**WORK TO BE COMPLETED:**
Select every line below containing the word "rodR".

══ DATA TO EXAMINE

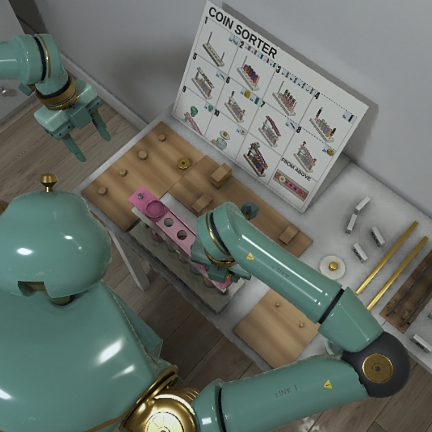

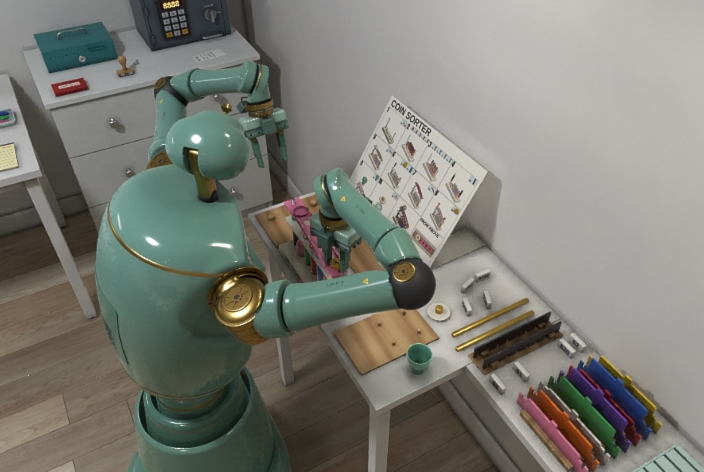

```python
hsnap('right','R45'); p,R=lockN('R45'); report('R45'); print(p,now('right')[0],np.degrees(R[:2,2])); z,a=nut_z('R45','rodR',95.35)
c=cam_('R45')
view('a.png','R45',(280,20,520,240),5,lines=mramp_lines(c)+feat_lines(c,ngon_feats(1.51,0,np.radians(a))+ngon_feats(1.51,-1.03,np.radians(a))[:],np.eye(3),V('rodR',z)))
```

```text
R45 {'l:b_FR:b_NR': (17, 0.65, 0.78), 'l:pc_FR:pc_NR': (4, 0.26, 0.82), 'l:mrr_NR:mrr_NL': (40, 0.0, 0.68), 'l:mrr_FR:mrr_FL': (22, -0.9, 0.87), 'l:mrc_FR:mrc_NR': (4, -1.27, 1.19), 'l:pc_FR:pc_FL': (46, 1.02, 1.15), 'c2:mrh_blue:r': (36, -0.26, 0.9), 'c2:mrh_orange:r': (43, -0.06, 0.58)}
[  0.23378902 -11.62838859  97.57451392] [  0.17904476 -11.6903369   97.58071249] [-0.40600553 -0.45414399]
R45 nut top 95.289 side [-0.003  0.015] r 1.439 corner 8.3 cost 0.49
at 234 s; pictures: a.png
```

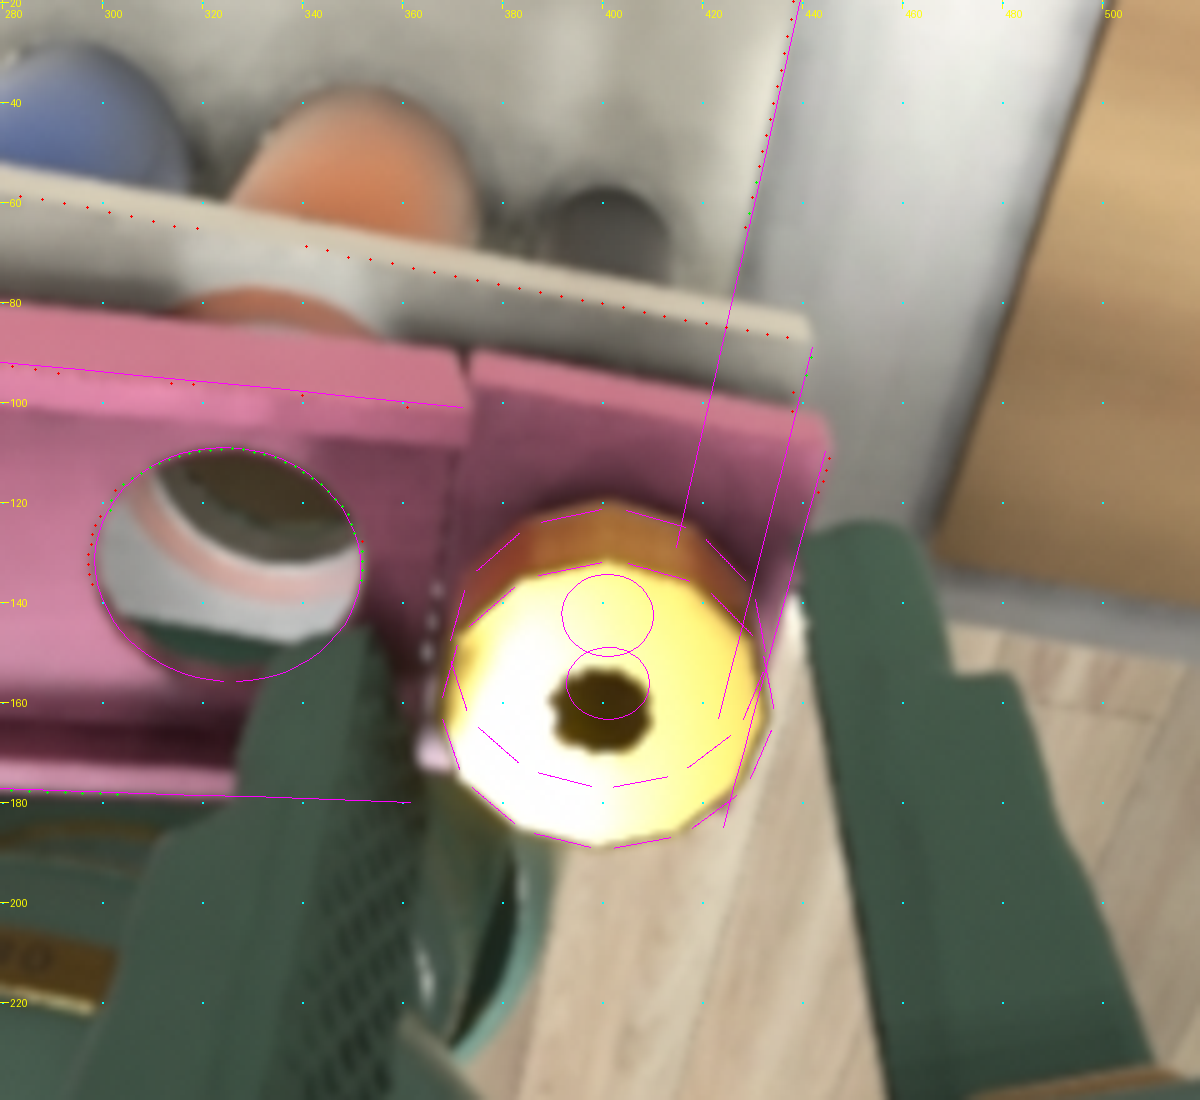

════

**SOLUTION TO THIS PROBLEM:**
hsnap('right','R45'); p,R=lockN('R45'); report('R45'); print(p,now('right')[0],np.degrees(R[:2,2])); z,a=nut_z('R45','rodR',95.35)
view('a.png','R45',(280,20,520,240),5,lines=mramp_lines(c)+feat_lines(c,ngon_feats(1.51,0,np.radians(a))+ngon_feats(1.51,-1.03,np.radians(a))[:],np.eye(3),V('rodR',z)))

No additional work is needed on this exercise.